This book begins with a concentrated introduction into deterministic global optimization and moves forward to present new original results from the authors who are well known experts in the field. Multiextremal continuous problems that have an unknown structure with Lipschitz objective functions and functions having the first Lipschitz derivatives defined over hyperintervals are examined. A class of algorithms using several Lipschitz constants is introduced which has its origins in the DIRECT (DIviding RECTangles) method. This new class is based on an efficient strategy that is applied for the search domain partitioning. In addition a survey on derivative free methods and methods using the first derivatives is given for both one-dimensional and multi-dimensional cases. Non-smooth and smooth minorants and acceleration techniques that can speed up several classes of global optimization methods with examples of applications and problems arising in numerical testing of global optimizationalgorithms are discussed. Theoretical considerations are illustrated through engineering applications. Extensive numerical testing of algorithms described in this book stretches the likelihood of establishing a link between mathematicians and practitioners. The authors conclude by describing applications and a generator of random classes of test functions with known local and global minima that is used in more than 40 countries of the world.
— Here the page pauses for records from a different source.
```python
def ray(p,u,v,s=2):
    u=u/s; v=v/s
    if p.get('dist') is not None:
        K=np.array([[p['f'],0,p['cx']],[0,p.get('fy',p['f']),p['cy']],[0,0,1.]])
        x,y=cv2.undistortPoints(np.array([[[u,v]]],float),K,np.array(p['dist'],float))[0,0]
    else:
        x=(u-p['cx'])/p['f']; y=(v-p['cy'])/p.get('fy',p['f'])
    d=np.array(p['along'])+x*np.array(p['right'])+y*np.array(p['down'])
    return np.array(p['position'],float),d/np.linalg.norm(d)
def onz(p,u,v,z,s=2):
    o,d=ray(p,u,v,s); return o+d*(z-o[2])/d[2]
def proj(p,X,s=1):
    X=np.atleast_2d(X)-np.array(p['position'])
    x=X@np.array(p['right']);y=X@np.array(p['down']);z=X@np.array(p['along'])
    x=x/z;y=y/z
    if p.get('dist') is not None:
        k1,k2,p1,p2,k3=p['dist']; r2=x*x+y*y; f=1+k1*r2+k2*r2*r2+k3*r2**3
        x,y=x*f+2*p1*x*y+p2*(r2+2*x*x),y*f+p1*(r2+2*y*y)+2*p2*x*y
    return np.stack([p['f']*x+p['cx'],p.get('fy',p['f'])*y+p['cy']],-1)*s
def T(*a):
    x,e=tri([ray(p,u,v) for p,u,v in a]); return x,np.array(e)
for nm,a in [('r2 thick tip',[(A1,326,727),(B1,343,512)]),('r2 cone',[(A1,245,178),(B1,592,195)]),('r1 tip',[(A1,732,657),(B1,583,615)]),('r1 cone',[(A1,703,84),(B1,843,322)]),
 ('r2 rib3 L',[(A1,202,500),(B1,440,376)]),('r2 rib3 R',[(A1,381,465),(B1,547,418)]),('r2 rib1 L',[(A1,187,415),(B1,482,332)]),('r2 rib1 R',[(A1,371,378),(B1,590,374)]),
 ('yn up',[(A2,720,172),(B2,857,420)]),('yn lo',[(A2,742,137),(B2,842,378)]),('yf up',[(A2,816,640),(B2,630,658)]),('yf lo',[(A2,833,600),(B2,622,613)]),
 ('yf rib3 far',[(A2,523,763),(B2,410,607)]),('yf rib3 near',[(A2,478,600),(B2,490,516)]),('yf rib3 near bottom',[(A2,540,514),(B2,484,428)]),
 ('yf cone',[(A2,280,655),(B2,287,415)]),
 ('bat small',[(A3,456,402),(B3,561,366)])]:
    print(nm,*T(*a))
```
This title serves as a starting point for students, researchers, engineers, and other professionals in operations research, management science, computer science, engineering, economics, environmental sciences, industrial and applied mathematics to obtain an overview of deterministic global optimization.
Table of Content
1. Lipschitz global optimization.- 2. One-dimensional algorithms and their accleration.- 3. Diagonal approach and efficient paritioning strategies.- 4. Global optimization algorithms based on the non-redundant partitions.- References.
About the author
Yaroslav
D. Sergeyev is the President of the International Society of Global Optimization and Distinguished Professor at the University of Calabria, Italy. He is also a Member of the University International Council and Professor at Lobachevsky Nizhniy Novgorod State University, Russia. His research interests include numerical analysis, global optimization, infinity computing and calculus, philosophy of computations, set theory, number theory, fractals, parallel computing, and interval analysis.
Dmitri Kvasov is an Assistant Professor at DIMES, University of Calabria, Rende, Italy and Senior Programmer at the Institute of Information Technology, Mathematics and Mechanics at Lobachevsky State University of Nizhny Novgorod, Russia. His research interest includes numerical analysis, continuous global optimization, and infinity computing.